I think it’s worth mentioning that the majority of salespeople are probably not the right person for the job. Some of that can be addressed with training and better management, but some of it is uncorrectable. If you employ the wrong person for any job, I hope you at least have your eyes and ears open for a better candidate. I’ve always found it interesting that most companies are usually somewhere in the process of upgrading their equipment, but rarely in the process of upgrading their employees.
I Have To Watch Over My Orders
This common excuse is worth a little more consideration, because in addition to being a time management excuse, it’s also a way of shifting the blame for customer dissatisfaction. I address that element of the excuse by asking the salesperson where the problems come from, and telling them that, in my experience, the vast majority of quality and service problems originate at the point where the specifications are being transferred from the customer to the company. “So,” I ask, “Are you part of the solution or part of the problem? If you can assure me that you’ve giving your production people all the information they need to get the job done right and everything done on time, then I’m semi-sympathetic. If not, my advice is to do your job right and let them do theirs.”

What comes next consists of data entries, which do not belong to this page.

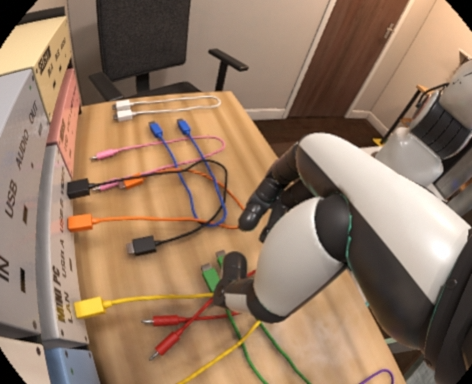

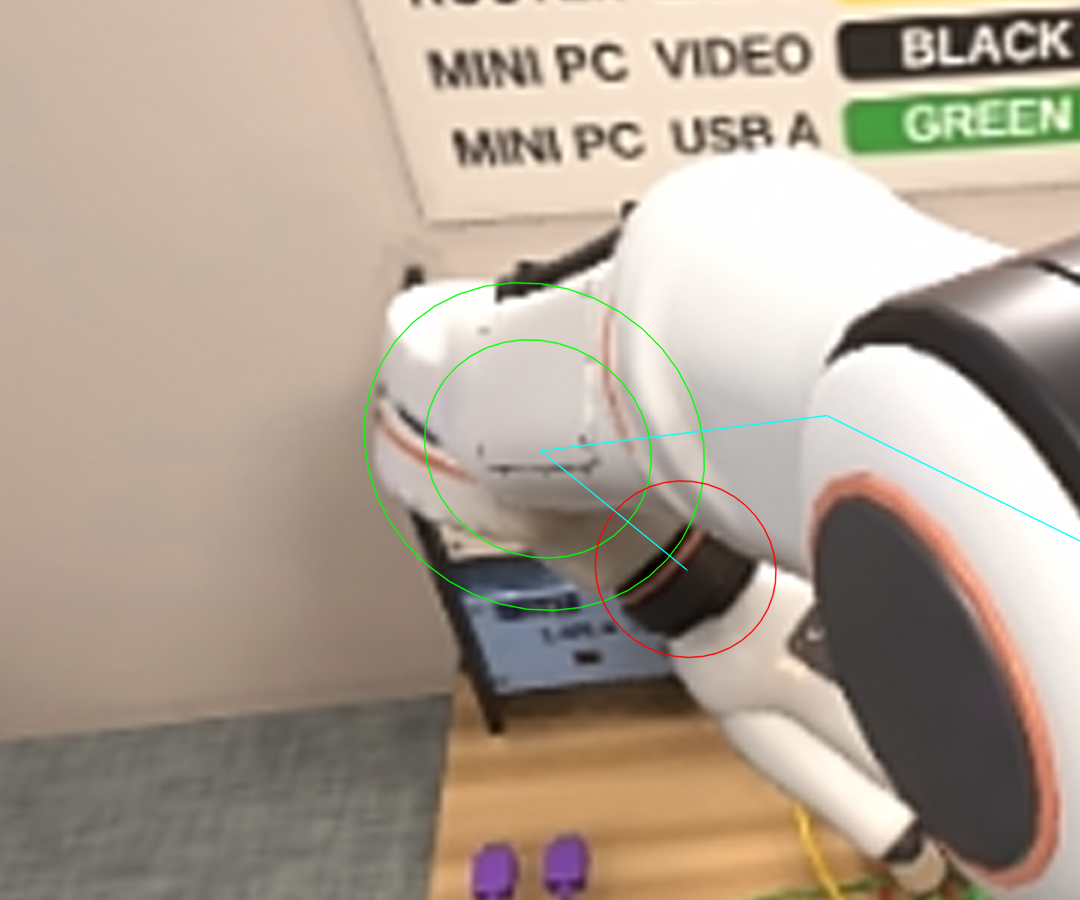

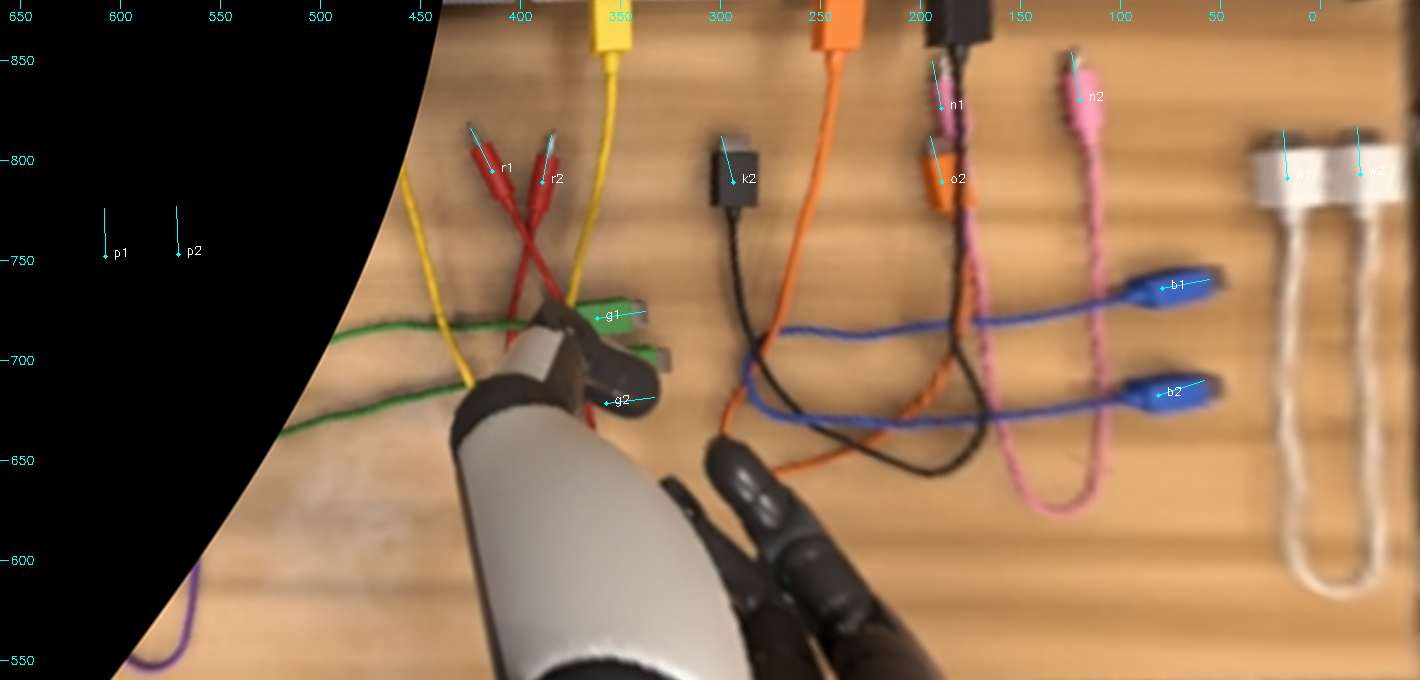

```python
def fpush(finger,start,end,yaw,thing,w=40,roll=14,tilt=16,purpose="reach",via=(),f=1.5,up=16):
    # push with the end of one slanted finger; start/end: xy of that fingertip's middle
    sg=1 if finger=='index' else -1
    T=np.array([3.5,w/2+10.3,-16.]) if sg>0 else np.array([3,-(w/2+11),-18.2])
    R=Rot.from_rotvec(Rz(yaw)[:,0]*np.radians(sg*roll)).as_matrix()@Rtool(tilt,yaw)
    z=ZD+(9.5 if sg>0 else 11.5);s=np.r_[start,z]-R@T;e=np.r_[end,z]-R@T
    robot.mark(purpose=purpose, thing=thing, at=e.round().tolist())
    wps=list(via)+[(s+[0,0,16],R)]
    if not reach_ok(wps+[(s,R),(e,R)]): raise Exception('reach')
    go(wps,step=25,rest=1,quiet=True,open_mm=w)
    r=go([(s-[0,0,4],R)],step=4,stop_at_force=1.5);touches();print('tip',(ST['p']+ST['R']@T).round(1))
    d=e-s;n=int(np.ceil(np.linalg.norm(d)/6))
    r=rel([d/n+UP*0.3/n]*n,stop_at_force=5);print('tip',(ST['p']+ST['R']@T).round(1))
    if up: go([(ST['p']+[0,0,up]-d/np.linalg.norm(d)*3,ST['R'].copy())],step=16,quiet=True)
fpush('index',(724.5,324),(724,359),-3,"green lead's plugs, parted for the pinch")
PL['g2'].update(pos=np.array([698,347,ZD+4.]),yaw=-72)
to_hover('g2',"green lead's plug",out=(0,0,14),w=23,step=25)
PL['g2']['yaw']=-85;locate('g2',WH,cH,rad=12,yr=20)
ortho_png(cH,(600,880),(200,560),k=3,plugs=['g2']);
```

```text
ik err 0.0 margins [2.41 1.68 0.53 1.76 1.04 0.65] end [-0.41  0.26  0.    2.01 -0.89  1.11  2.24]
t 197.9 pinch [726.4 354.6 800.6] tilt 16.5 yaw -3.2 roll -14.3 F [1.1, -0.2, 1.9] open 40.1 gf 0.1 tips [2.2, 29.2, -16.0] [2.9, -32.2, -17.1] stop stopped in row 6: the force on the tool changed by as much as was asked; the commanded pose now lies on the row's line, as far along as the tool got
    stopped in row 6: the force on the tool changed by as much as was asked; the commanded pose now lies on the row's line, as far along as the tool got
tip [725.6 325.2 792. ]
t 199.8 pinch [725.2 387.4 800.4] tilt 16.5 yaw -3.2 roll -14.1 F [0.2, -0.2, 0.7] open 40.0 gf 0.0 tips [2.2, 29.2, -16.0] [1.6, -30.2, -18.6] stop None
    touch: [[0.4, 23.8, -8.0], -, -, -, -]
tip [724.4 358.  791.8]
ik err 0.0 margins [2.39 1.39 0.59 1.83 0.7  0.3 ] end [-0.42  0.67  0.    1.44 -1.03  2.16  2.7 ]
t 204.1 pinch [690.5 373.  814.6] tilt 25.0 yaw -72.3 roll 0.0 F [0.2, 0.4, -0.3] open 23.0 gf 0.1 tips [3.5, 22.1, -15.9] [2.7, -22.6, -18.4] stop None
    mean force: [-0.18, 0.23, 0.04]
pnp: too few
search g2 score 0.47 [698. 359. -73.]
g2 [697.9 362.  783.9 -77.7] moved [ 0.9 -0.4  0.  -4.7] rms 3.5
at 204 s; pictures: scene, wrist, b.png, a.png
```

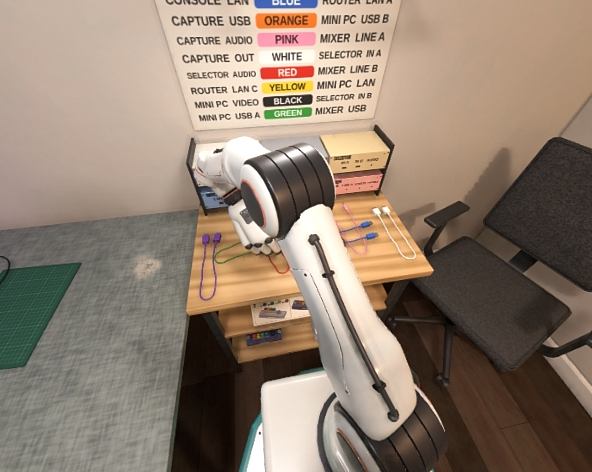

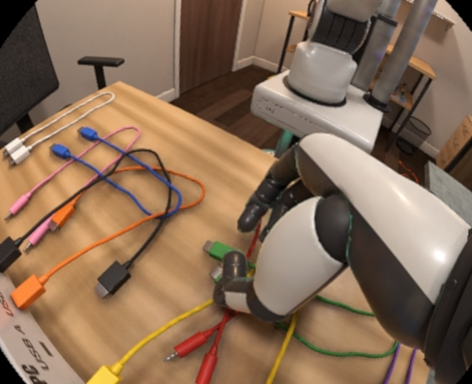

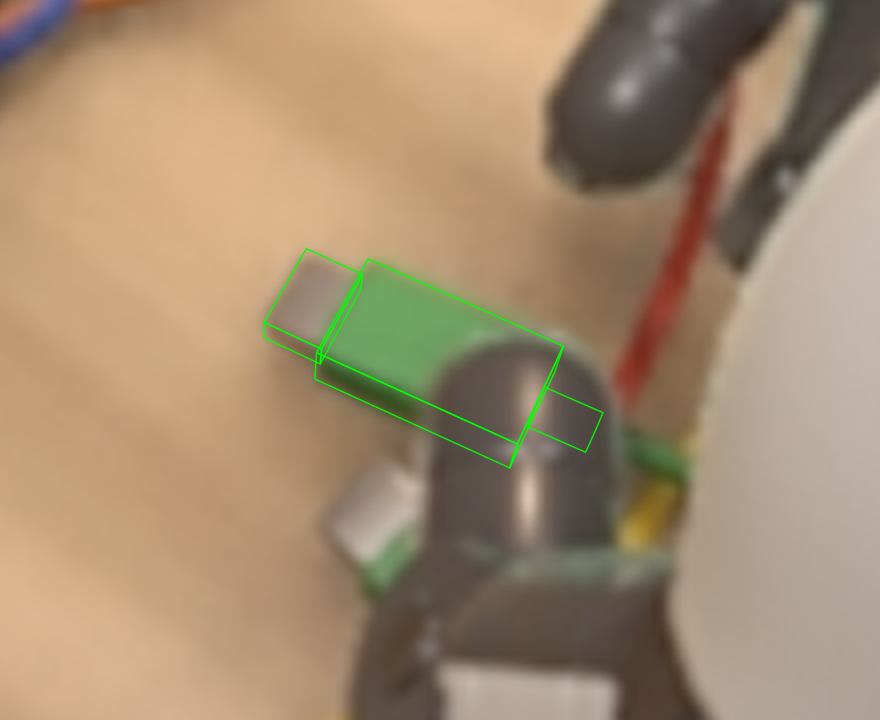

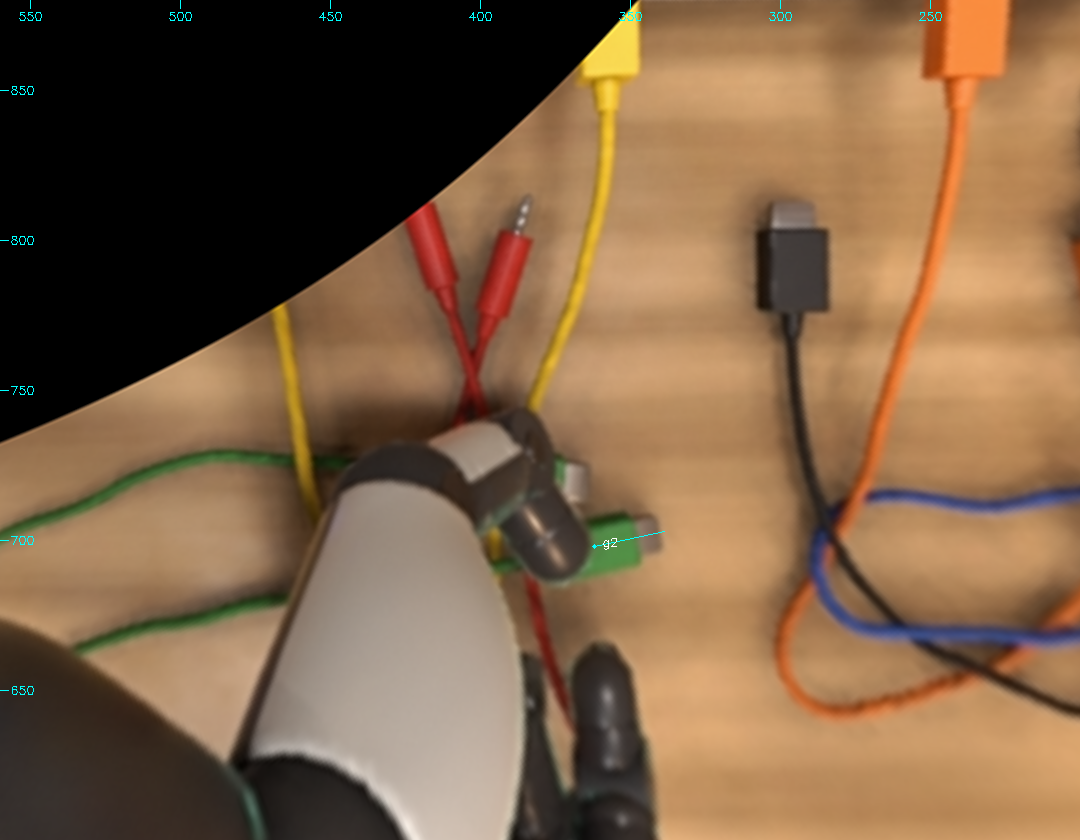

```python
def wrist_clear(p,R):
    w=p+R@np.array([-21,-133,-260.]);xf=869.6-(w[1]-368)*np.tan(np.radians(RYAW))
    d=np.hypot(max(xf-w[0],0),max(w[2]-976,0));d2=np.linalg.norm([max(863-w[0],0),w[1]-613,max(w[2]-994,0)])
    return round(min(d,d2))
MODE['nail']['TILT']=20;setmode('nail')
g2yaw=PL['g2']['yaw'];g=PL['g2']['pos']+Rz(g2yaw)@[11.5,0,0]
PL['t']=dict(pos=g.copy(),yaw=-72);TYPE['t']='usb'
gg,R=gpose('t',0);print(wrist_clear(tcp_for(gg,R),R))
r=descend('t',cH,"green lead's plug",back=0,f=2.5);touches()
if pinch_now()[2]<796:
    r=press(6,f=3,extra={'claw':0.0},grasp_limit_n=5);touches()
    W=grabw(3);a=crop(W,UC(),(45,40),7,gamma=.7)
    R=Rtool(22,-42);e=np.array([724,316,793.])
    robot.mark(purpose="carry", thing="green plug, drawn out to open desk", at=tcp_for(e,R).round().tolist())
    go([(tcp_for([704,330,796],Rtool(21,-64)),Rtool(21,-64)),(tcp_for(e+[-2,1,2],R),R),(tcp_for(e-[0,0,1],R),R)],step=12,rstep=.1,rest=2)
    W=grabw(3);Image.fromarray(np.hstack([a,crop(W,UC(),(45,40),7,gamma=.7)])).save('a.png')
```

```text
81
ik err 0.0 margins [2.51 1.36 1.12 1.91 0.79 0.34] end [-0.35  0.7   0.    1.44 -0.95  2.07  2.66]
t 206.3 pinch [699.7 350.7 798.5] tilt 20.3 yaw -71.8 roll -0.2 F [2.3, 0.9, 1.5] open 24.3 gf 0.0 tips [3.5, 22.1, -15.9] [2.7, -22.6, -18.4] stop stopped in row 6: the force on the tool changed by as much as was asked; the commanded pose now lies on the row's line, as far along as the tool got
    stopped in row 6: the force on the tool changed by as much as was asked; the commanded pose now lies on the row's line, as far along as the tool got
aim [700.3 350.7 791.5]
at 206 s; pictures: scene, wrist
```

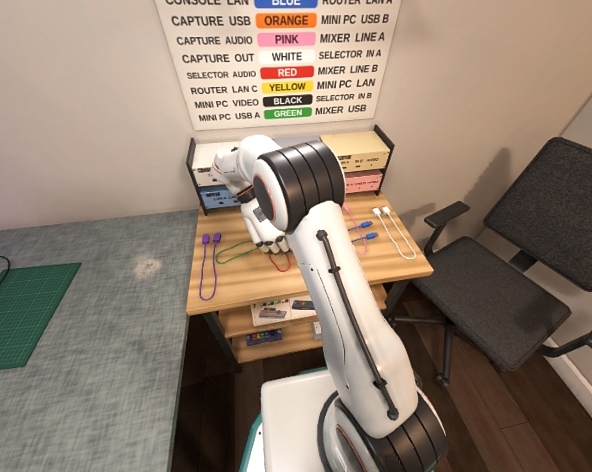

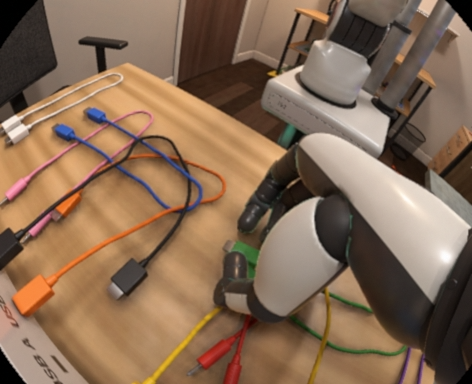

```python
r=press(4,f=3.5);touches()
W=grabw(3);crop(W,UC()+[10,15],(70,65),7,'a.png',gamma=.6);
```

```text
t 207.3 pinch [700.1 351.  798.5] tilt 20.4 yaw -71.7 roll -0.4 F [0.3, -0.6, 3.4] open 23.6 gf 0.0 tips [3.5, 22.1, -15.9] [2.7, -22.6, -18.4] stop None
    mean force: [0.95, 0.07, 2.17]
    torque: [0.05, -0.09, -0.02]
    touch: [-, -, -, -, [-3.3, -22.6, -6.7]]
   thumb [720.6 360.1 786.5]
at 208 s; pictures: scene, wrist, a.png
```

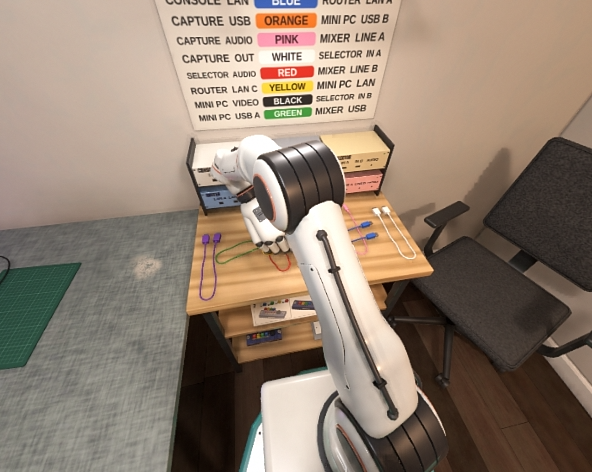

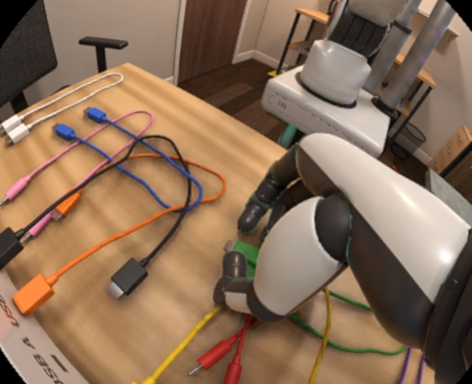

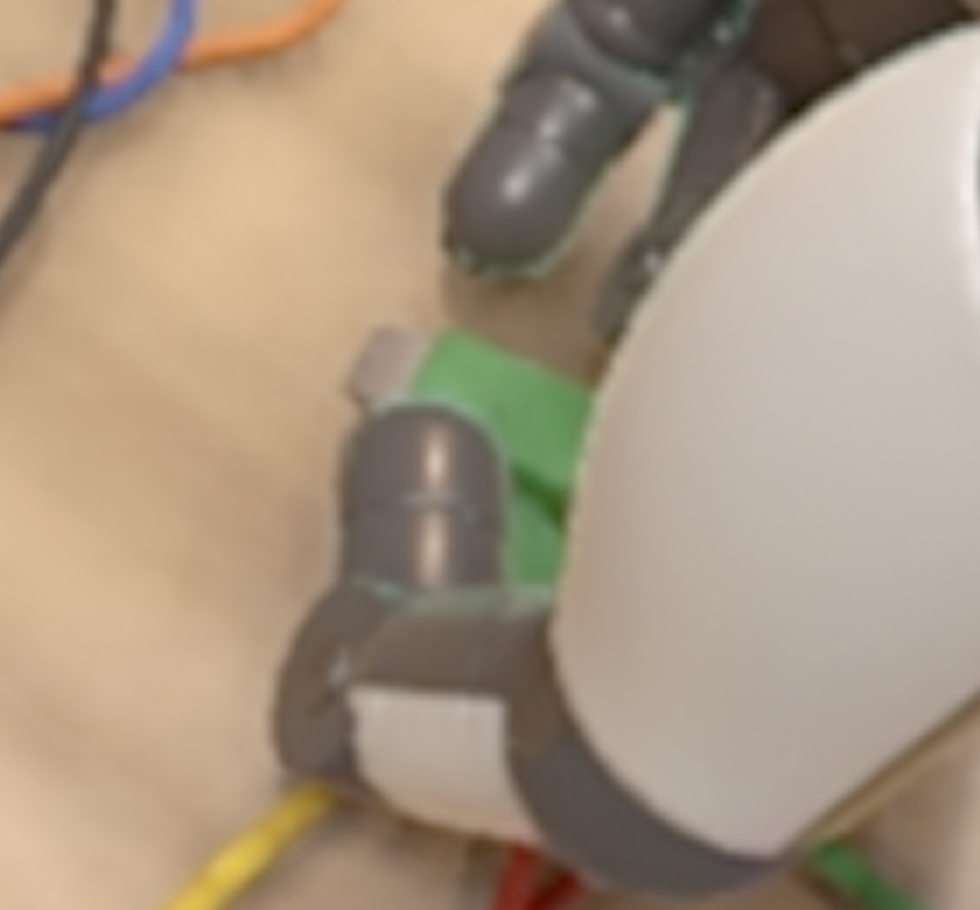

Another thing I tell salespeople is that quality and service failures are simply going to happen in our business. Commitments made in good faith become impossible to keep, and sometimes hard decisions have to be made about which customer to satisfy and which to disappoint. “If you want to make X number of dollars,” I tell them, “you have to find X+ number of customers because you’re going to lose some of them to quality and/or service problems along the way.”
Don’t Tolerate Excuses!
That takes us to the bottom line. Don’t tolerate excuses from underperforming, underachieving salespeople! If you let them hide behind excuses, their performance will never improve.
Part of a manager’s job is to separate the problems from the excuses. If you identify real operational problems that are holding your salespeople back, those problems have to be corrected. If they’re only excuses, though, you have an entirely different problem which will also need to be corrected in order for your business to prosper.